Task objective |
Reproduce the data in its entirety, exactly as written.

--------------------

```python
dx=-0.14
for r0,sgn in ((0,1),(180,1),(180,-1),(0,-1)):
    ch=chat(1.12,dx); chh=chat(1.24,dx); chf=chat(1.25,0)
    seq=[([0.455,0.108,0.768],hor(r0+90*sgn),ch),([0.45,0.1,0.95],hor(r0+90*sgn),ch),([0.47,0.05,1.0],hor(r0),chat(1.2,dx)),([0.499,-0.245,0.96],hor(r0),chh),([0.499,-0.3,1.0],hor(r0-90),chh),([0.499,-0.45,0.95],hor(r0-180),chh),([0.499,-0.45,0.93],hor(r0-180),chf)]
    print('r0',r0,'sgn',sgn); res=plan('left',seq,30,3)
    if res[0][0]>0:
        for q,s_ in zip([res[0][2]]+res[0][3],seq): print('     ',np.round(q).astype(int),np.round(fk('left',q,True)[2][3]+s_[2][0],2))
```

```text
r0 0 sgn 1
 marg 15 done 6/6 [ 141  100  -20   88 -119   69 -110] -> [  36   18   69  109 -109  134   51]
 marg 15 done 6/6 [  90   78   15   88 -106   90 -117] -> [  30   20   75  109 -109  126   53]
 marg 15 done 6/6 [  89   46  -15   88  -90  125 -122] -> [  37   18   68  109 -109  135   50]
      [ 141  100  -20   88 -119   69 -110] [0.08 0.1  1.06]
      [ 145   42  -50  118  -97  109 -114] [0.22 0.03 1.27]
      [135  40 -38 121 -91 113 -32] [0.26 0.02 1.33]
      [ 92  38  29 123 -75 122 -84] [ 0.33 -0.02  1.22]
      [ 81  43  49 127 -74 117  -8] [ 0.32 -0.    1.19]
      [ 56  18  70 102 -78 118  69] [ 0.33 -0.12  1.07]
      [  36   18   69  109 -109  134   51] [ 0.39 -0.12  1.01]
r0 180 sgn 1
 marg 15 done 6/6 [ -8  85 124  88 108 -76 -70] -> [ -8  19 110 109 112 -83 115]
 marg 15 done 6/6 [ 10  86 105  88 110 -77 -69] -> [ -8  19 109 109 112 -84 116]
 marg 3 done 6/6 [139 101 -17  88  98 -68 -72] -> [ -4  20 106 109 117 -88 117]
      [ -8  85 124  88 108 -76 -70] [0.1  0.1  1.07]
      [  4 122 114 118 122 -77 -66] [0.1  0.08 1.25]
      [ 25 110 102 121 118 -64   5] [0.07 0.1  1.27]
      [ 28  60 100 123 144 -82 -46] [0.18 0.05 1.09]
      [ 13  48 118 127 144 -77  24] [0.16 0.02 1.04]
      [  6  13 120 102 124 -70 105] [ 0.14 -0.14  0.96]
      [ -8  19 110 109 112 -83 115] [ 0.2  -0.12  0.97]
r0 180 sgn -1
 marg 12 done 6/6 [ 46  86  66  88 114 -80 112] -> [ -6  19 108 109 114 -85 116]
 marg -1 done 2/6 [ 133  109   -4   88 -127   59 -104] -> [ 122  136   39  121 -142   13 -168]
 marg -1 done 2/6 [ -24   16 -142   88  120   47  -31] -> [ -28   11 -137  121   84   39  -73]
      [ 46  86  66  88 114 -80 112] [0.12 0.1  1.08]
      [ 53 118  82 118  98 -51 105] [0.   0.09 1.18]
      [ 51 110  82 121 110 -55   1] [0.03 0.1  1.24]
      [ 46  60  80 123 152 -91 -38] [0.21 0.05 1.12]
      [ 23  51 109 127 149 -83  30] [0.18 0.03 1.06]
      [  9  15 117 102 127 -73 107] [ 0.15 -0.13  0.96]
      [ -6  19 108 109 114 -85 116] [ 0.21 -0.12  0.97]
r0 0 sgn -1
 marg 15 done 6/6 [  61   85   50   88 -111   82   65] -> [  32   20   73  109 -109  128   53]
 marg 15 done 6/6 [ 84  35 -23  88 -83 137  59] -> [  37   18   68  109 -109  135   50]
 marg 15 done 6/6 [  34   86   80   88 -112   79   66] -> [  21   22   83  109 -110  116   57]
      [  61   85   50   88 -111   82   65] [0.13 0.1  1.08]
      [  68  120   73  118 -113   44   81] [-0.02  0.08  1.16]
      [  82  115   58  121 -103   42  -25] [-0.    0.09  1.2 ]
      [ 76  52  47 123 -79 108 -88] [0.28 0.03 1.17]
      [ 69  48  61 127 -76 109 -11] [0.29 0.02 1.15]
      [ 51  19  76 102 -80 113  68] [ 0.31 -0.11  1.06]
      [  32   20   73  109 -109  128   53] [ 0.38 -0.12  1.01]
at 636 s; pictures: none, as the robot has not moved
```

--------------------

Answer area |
```python
dx=-0.14
for r0,sgn in ((0,1),(180,1),(180,-1),(0,-1)):
    ch=chat(1.12,dx); chh=chat(1.24,dx); chf=chat(1.25,0)
    seq=[([0.455,0.108,0.768],hor(r0+90*sgn),ch),([0.45,0.1,0.95],hor(r0+90*sgn),ch),([0.47,0.05,1.0],hor(r0),chat(1.2,dx)),([0.499,-0.245,0.96],hor(r0),chh),([0.499,-0.3,1.0],hor(r0-90),chh),([0.499,-0.45,0.95],hor(r0-180),chh),([0.499,-0.45,0.93],hor(r0-180),chf)]
    print('r0',r0,'sgn',sgn); res=plan('left',seq,30,3)
    if res[0][0]>0:
        for q,s_ in zip([res[0][2]]+res[0][3],seq): print('     ',np.round(q).astype(int),np.round(fk('left',q,True)[2][3]+s_[2][0],2))
```

```text
r0 0 sgn 1
 marg 15 done 6/6 [ 141  100  -20   88 -119   69 -110] -> [  36   18   69  109 -109  134   51]
 marg 15 done 6/6 [  90   78   15   88 -106   90 -117] -> [  30   20   75  109 -109  126   53]
 marg 15 done 6/6 [  89   46  -15   88  -90  125 -122] -> [  37   18   68  109 -109  135   50]
      [ 141  100  -20   88 -119   69 -110] [0.08 0.1  1.06]
      [ 145   42  -50  118  -97  109 -114] [0.22 0.03 1.27]
      [135  40 -38 121 -91 113 -32] [0.26 0.02 1.33]
      [ 92  38  29 123 -75 122 -84] [ 0.33 -0.02  1.22]
      [ 81  43  49 127 -74 117  -8] [ 0.32 -0.    1.19]
      [ 56  18  70 102 -78 118  69] [ 0.33 -0.12  1.07]
      [  36   18   69  109 -109  134   51] [ 0.39 -0.12  1.01]
r0 180 sgn 1
 marg 15 done 6/6 [ -8  85 124  88 108 -76 -70] -> [ -8  19 110 109 112 -83 115]
 marg 15 done 6/6 [ 10  86 105  88 110 -77 -69] -> [ -8  19 109 109 112 -84 116]
 marg 3 done 6/6 [139 101 -17  88  98 -68 -72] -> [ -4  20 106 109 117 -88 117]
      [ -8  85 124  88 108 -76 -70] [0.1  0.1  1.07]
      [  4 122 114 118 122 -77 -66] [0.1  0.08 1.25]
      [ 25 110 102 121 118 -64   5] [0.07 0.1  1.27]
      [ 28  60 100 123 144 -82 -46] [0.18 0.05 1.09]
      [ 13  48 118 127 144 -77  24] [0.16 0.02 1.04]
      [  6  13 120 102 124 -70 105] [ 0.14 -0.14  0.96]
      [ -8  19 110 109 112 -83 115] [ 0.2  -0.12  0.97]
r0 180 sgn -1
 marg 12 done 6/6 [ 46  86  66  88 114 -80 112] -> [ -6  19 108 109 114 -85 116]
 marg -1 done 2/6 [ 133  109   -4   88 -127   59 -104] -> [ 122  136   39  121 -142   13 -168]
 marg -1 done 2/6 [ -24   16 -142   88  120   47  -31] -> [ -28   11 -137  121   84   39  -73]
      [ 46  86  66  88 114 -80 112] [0.12 0.1  1.08]
      [ 53 118  82 118  98 -51 105] [0.   0.09 1.18]
      [ 51 110  82 121 110 -55   1] [0.03 0.1  1.24]
      [ 46  60  80 123 152 -91 -38] [0.21 0.05 1.12]
      [ 23  51 109 127 149 -83  30] [0.18 0.03 1.06]
      [  9  15 117 102 127 -73 107] [ 0.15 -0.13  0.96]
      [ -6  19 108 109 114 -85 116] [ 0.21 -0.12  0.97]
r0 0 sgn -1
 marg 15 done 6/6 [  61   85   50   88 -111   82   65] -> [  32   20   73  109 -109  128   53]
 marg 15 done 6/6 [ 84  35 -23  88 -83 137  59] -> [  37   18   68  109 -109  135   50]
 marg 15 done 6/6 [  34   86   80   88 -112   79   66] -> [  21   22   83  109 -110  116   57]
      [  61   85   50   88 -111   82   65] [0.13 0.1  1.08]
      [  68  120   73  118 -113   44   81] [-0.02  0.08  1.16]
      [  82  115   58  121 -103   42  -25] [-0.    0.09  1.2 ]
      [ 76  52  47 123 -79 108 -88] [0.28 0.03 1.17]
      [ 69  48  61 127 -76 109 -11] [0.29 0.02 1.15]
      [ 51  19  76 102 -80 113  68] [ 0.31 -0.11  1.06]
      [  32   20   73  109 -109  128   53] [ 0.38 -0.12  1.01]
at 636 s; pictures: none, as the robot has not moved
```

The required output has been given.